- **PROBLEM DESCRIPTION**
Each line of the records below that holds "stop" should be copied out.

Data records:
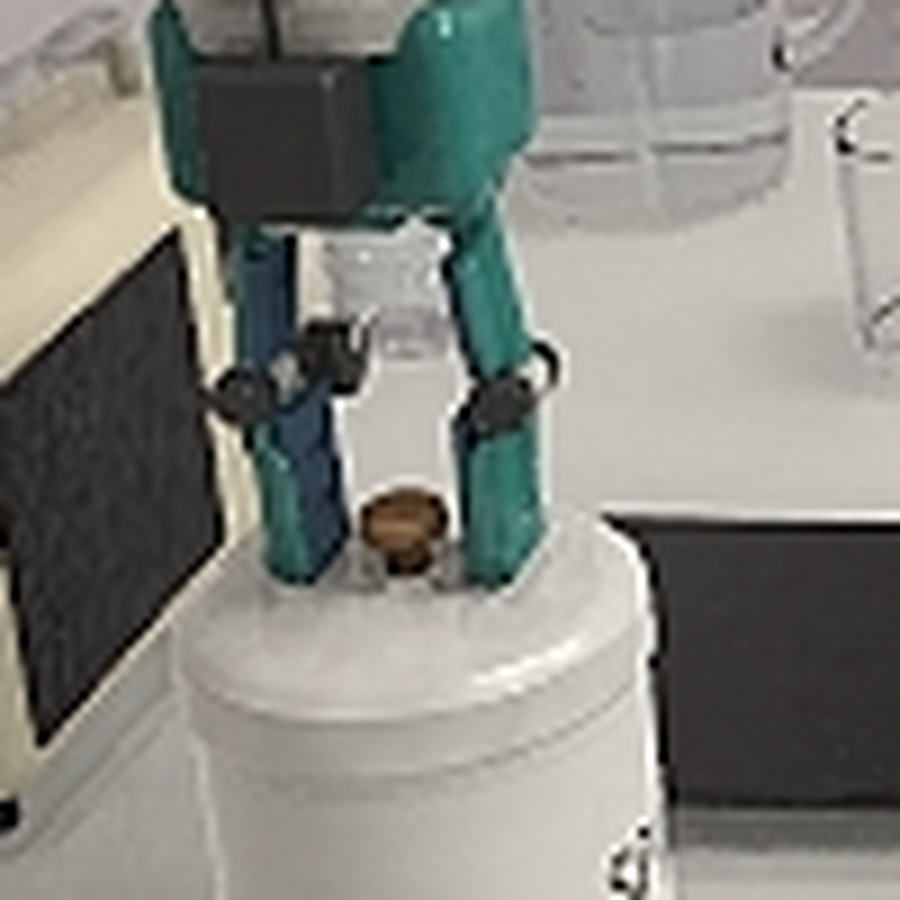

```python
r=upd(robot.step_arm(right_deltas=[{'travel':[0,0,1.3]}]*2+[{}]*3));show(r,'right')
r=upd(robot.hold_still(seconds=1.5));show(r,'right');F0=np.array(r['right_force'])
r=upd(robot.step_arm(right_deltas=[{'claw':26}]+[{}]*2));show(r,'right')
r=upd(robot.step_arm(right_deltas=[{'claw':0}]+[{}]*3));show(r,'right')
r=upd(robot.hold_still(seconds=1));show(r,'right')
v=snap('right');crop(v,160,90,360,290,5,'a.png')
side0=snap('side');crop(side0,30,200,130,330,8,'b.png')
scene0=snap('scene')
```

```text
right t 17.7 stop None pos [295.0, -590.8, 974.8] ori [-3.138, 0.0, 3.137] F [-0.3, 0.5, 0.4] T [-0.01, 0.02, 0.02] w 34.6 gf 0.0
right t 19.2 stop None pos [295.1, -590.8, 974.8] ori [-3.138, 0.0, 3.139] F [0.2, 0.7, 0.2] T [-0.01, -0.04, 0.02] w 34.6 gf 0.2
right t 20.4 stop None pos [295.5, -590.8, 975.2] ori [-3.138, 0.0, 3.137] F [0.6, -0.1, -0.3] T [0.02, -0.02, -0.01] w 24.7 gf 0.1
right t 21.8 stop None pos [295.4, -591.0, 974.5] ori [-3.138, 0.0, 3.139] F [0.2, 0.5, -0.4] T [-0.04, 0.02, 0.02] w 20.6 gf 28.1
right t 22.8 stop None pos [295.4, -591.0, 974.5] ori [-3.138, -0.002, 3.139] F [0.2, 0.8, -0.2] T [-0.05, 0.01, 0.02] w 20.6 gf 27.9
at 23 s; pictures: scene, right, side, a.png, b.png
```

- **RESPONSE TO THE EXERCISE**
right t 17.7 stop None pos [295.0, -590.8, 974.8] ori [-3.138, 0.0, 3.137] F [-0.3, 0.5, 0.4] T [-0.01, 0.02, 0.02] w 34.6 gf 0.0
right t 19.2 stop None pos [295.1, -590.8, 974.8] ori [-3.138, 0.0, 3.139] F [0.2, 0.7, 0.2] T [-0.01, -0.04, 0.02] w 34.6 gf 0.2
right t 20.4 stop None pos [295.5, -590.8, 975.2] ori [-3.138, 0.0, 3.137] F [0.6, -0.1, -0.3] T [0.02, -0.02, -0.01] w 24.7 gf 0.1
right t 21.8 stop None pos [295.4, -591.0, 974.5] ori [-3.138, 0.0, 3.139] F [0.2, 0.5, -0.4] T [-0.04, 0.02, 0.02] w 20.6 gf 28.1
right t 22.8 stop None pos [295.4, -591.0, 974.5] ori [-3.138, -0.002, 3.139] F [0.2, 0.8, -0.2] T [-0.05, 0.01, 0.02] w 20.6 gf 27.9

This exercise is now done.